Istotna myśl prawna została także zawarta w treści wyroku Sądu Apelacyjnego w Łodzi z 17 kwietnia 2008r.[3] Sąd Apelacyjny wskazał, iż w przypadku gdy „pierwszy” przewoźnik (tzn. ten, który zawarł umowę z nadawcą) sam nie dokonuje przewozu, wówczas należy rozróżnić dwie sytuacje. Po pierwsze, gdy przewoźnik posługuje się innym przewoźnikiem jako podwykonawcą (art. 3 CMR) i, po wtóre, gdy „drugi” przewoźnik staje się przez przyjęcie towaru i listu przewozowego stroną umowy na warunkach określonych w liście przewozowym, a tym samym tzw. przewoźnikiem sukcesywnym. Sad Apelacyjny wyszedł z założenia, iż sam fakt, że „pierwszy” przewoźnik sam nie dokonuje przewozu lecz powierza go innemu przewoźnikowi nie przesądza o charakterze przewozu. Sąd Apelacyjny w Łodzi również podzielił koncepcję o tzw. konstytutywnym charakterze listu przewozowego. W stanie faktycznym sprawy Sąd doszedł do przekonania, iż jeden z pozwanych nie był przewoźnikiem sukcesywnym ale jedynie podwykonawcą i w stosunku do niego oddalił powództwo o odszkodowanie za szkodę przewozową. Osoba ta nie była ujawniona w liście przewozowym i przystąpiła do wykonywania umowy na innych warunkach, niż „pierwszy przewoźnik”.

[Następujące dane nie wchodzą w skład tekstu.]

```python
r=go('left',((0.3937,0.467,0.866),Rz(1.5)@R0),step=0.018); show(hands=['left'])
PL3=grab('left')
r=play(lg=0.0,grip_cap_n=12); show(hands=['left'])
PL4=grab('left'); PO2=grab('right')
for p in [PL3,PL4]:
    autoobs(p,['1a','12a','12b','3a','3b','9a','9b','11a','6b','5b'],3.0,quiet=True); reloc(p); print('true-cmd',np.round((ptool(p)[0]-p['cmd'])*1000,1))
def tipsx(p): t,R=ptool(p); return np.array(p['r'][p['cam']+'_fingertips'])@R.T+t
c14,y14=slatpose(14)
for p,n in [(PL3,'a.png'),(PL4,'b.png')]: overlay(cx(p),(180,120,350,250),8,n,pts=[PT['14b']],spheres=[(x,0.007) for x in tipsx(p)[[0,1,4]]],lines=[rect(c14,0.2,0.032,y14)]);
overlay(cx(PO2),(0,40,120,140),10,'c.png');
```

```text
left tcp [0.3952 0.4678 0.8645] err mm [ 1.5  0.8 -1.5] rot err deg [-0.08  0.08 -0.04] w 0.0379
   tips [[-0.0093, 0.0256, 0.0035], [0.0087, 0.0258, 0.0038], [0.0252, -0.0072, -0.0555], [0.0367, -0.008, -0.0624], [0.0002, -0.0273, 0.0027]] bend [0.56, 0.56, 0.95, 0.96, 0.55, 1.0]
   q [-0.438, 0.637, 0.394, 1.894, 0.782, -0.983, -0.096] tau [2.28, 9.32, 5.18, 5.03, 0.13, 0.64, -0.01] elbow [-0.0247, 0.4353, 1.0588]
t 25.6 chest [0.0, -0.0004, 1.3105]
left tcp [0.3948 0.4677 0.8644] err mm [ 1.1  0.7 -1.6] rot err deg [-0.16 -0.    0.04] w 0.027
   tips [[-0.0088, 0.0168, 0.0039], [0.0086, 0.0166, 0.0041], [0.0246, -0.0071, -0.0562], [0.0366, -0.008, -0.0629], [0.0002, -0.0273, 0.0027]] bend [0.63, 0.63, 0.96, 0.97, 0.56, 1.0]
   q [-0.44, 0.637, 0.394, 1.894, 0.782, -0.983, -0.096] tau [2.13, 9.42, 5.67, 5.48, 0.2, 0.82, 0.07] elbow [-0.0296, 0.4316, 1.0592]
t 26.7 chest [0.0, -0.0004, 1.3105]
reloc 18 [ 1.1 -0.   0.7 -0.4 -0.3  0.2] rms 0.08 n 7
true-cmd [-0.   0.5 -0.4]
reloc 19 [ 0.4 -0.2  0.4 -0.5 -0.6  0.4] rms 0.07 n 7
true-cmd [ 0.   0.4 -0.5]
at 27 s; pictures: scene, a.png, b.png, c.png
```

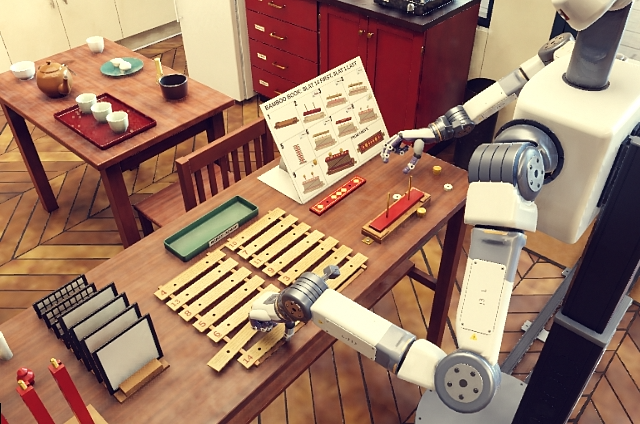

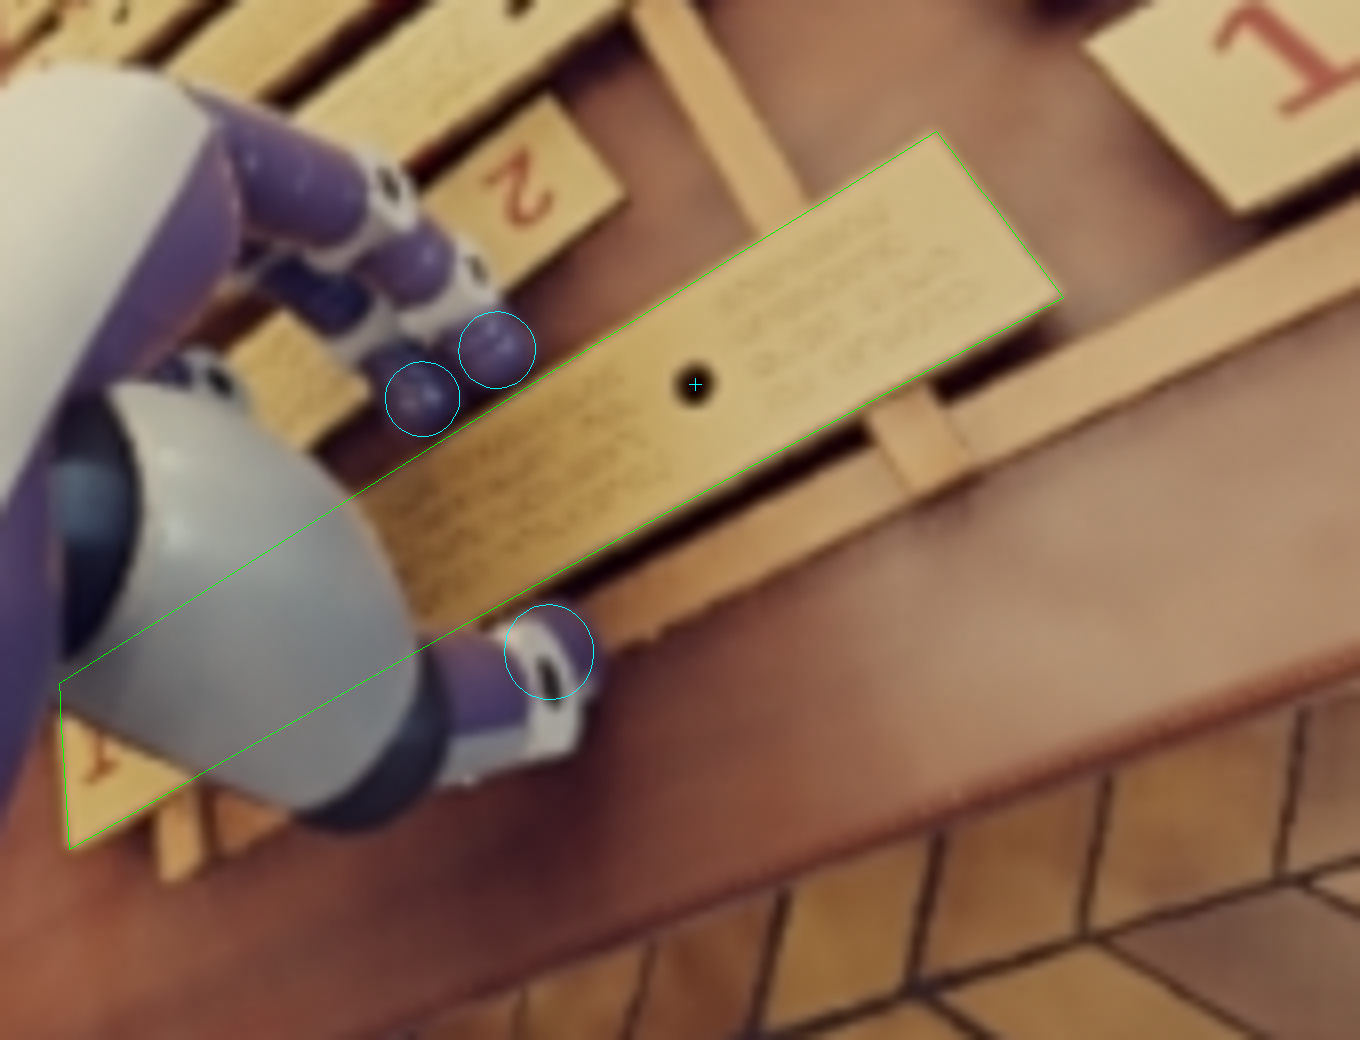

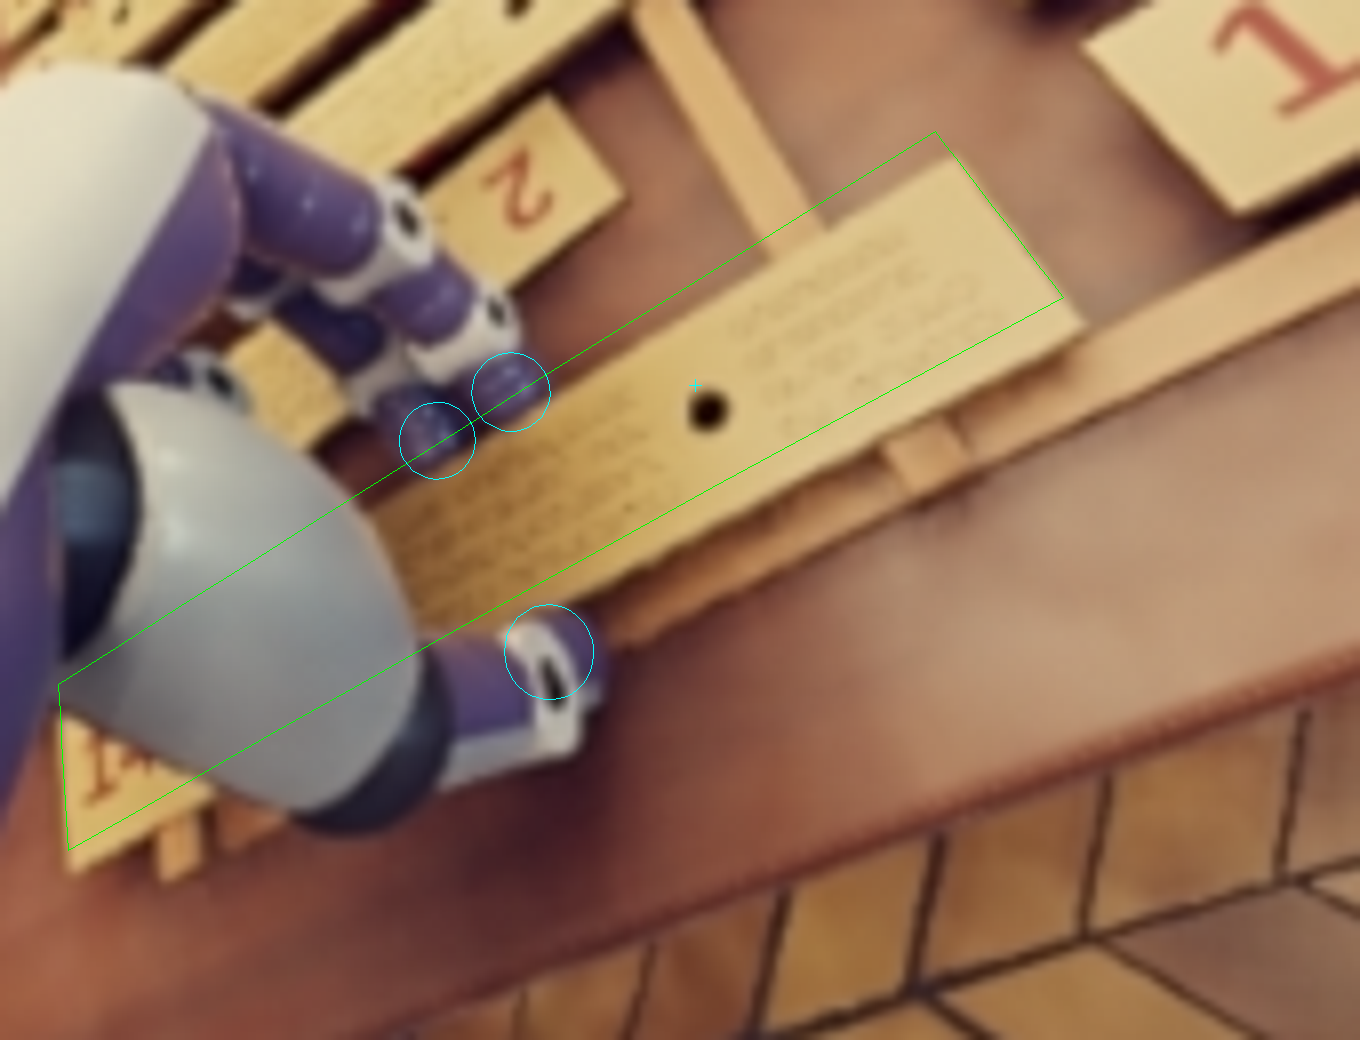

Zaprezentowane zagadnienie ma – jak widać – niebywale istotne znaczenie praktyczne.

 

 

[1] I CR 304/84, OSNC z 1986r., nr 1-2, poz. 14

[2] I ACa 431/06, Orzecznictwo Sądów Apelacyjnych z 2008r., nr 8, poz. 27

[3] I ACa 93/08, nie publ.

Blog

26 stycznia 2019
Dalsi przewoźnicy w konwencji CMR.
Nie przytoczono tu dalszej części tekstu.